Miss Galpin was horrified. When school was over she took Patience firmly by the hand and led her up the hill to her boarding-place, the widow Thrailkill’s ancestral home. The long low adobe house was traversed from end to end by a pillared corridor. It was whitewashed every year, and its red tiles were renewed at intervals, but otherwise the march of civilisation had passed it by. Mrs. Thrailkill, large and brown, with a wart between her kind black eyes, and a handsome beard, was rocking herself on the corridor. When she recognised the teacher’s companion she arose with great dignity and swung herself into the house.

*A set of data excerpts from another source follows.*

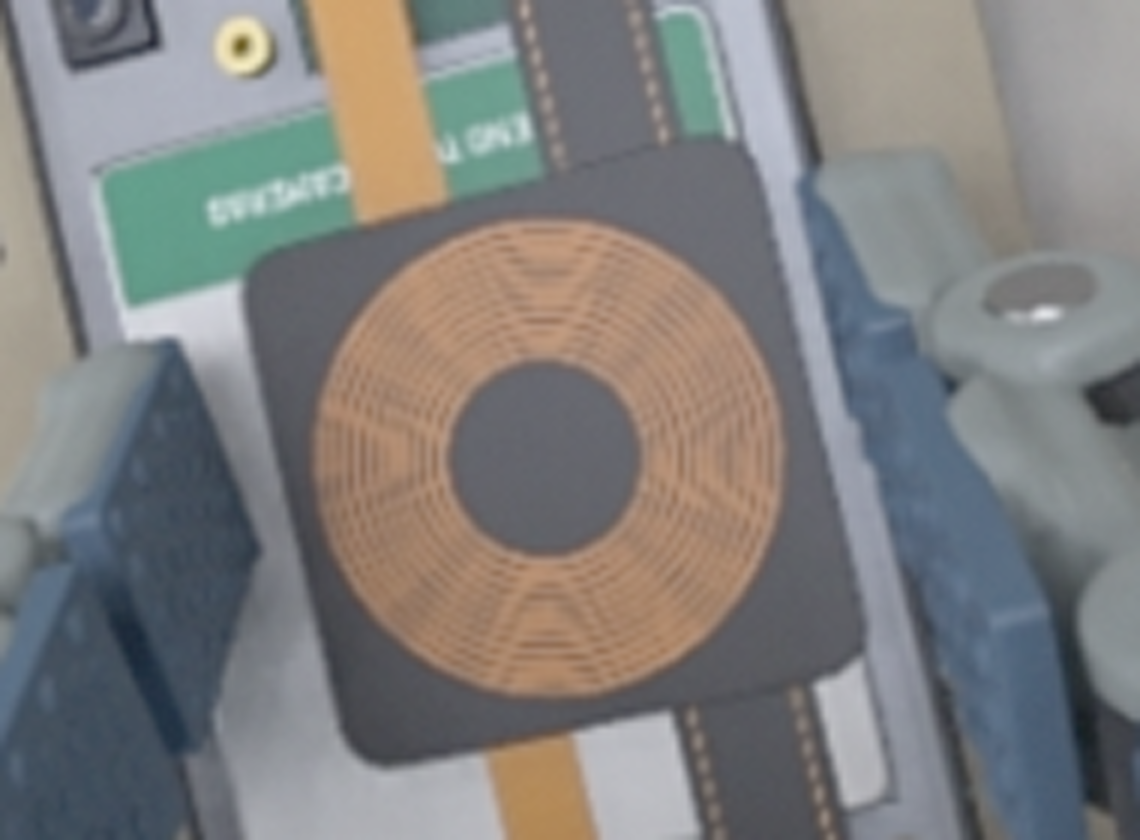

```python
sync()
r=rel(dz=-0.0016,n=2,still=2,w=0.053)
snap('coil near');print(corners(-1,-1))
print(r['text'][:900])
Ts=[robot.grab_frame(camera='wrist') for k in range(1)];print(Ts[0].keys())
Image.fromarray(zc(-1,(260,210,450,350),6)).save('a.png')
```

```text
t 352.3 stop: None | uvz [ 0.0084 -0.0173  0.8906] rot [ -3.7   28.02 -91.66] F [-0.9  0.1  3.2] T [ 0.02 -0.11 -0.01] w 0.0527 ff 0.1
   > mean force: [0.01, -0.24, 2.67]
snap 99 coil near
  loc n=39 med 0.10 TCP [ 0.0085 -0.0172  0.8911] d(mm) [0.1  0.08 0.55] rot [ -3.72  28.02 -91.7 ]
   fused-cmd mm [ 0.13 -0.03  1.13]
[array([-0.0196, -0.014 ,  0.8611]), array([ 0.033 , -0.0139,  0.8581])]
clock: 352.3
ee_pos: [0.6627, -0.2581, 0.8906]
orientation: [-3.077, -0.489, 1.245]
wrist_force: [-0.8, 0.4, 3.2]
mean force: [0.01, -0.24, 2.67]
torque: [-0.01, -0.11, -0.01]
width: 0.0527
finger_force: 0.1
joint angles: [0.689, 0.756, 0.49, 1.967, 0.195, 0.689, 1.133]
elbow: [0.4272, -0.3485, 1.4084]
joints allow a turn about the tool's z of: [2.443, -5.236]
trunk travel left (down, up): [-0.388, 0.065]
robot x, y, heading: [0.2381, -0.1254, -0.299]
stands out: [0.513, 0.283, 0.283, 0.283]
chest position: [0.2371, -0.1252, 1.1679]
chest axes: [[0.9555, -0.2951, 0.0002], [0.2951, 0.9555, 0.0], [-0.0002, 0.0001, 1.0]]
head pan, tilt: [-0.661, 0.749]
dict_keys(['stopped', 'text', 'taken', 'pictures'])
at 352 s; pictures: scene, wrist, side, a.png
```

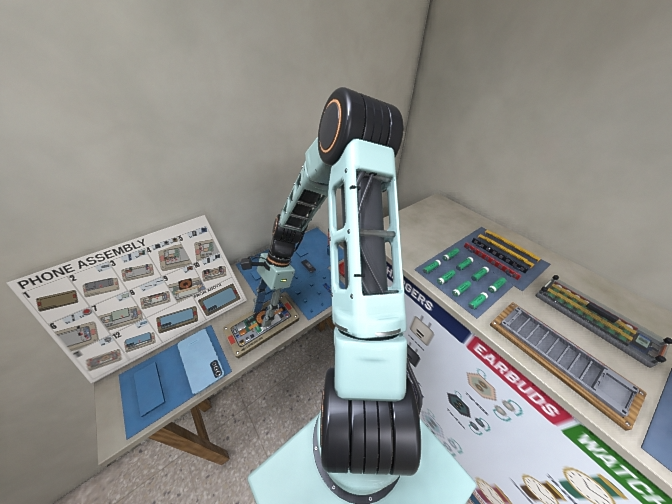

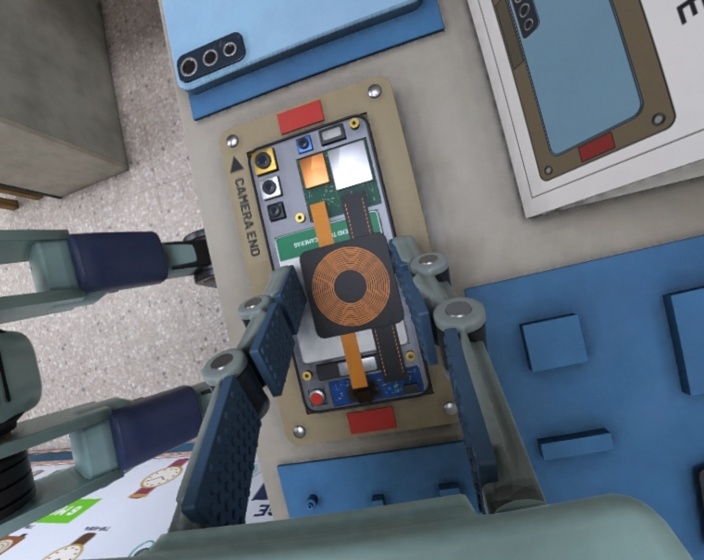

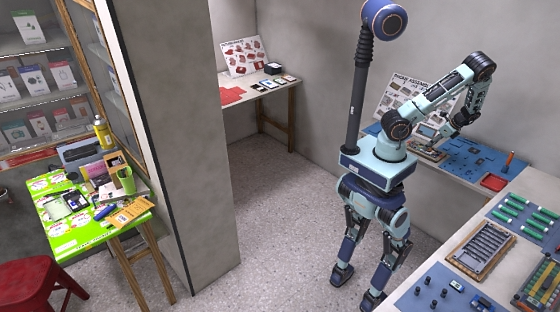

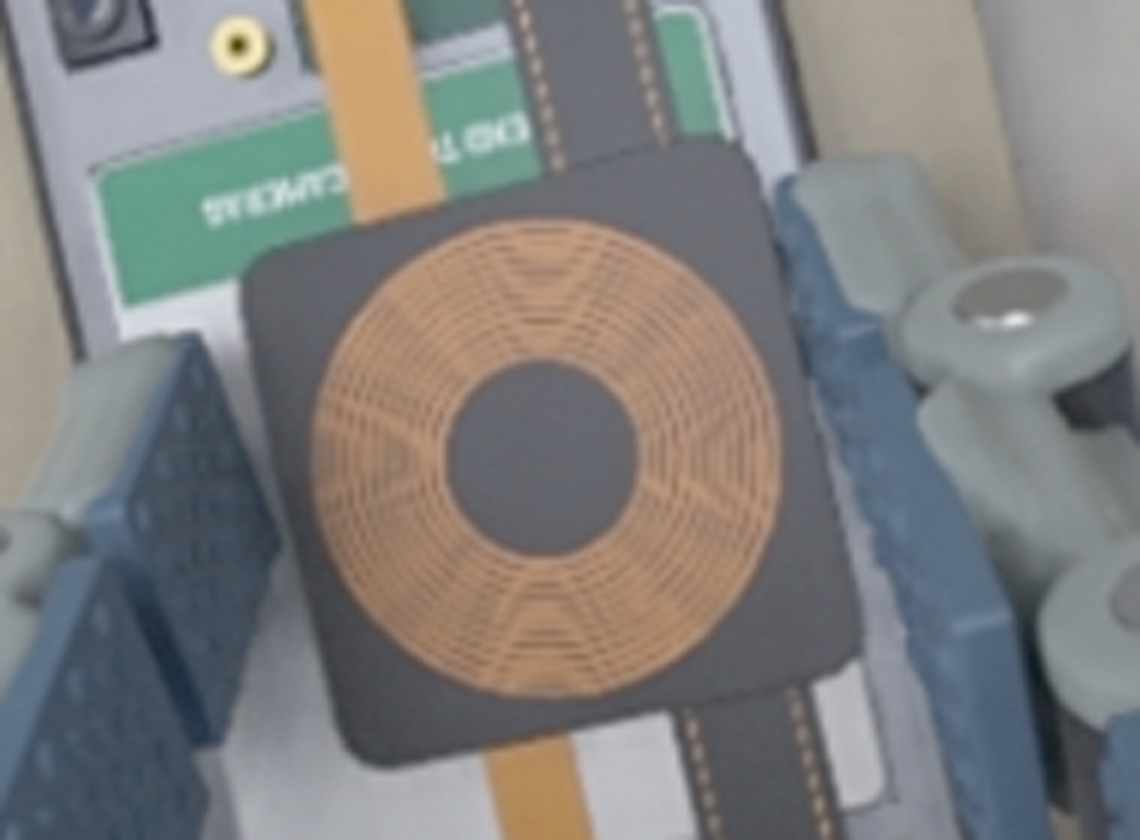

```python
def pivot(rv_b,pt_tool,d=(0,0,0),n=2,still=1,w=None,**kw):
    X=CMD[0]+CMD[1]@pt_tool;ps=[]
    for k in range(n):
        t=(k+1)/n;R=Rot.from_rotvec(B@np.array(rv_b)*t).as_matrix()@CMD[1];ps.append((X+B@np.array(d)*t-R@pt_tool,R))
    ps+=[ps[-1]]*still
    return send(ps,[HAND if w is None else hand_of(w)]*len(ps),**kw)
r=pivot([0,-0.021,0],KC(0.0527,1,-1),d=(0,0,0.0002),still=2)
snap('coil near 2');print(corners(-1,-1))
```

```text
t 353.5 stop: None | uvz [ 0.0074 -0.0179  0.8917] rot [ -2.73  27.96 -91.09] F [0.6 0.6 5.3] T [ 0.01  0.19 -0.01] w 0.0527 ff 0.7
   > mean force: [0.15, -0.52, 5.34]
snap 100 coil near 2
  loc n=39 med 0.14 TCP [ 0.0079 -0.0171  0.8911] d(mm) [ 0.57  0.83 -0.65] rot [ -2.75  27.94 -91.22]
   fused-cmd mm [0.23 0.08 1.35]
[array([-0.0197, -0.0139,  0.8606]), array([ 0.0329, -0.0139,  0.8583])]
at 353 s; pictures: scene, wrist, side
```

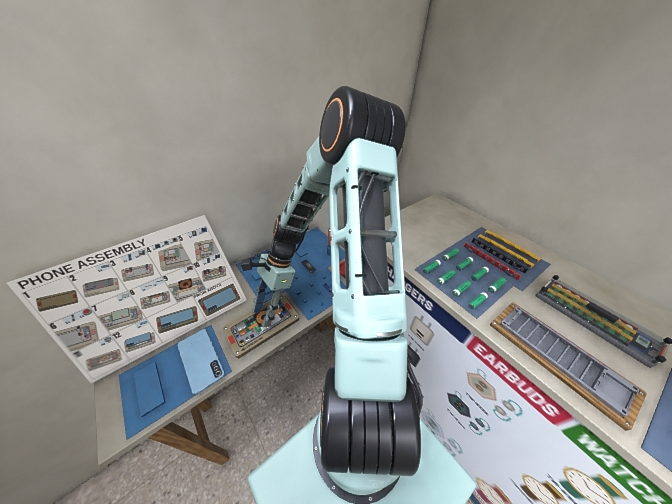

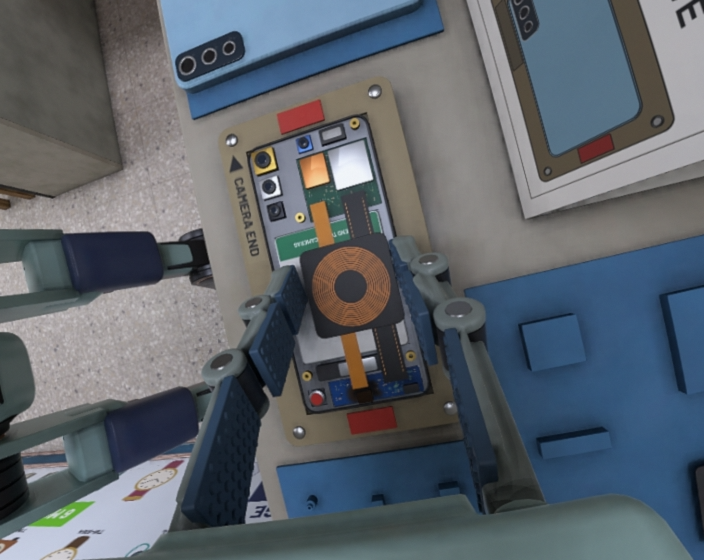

Miss Galpin led Patience down the corridor to a room at the end, and motioned her to a chair. Several magazines lay on a table, and Patience reached her hand to them involuntarily; but Miss Galpin took the hand and drew the girl toward her. The young teacher’s brown eyes wore a very puzzled expression. Even her carefully regulated bang had been pushed upward with a sudden dash of the hand. She was only twenty-two, and her experience of human nature was limited. Her ideas of life were accumulated largely from the novels of Mr. Howells and Mr. James, whom she revered; and neither of these gentlemen photographed such characters as Patience. It had probably never occurred to them that Patiences existed. She experienced a sudden thrill of superiority, then craved pardon of her idols.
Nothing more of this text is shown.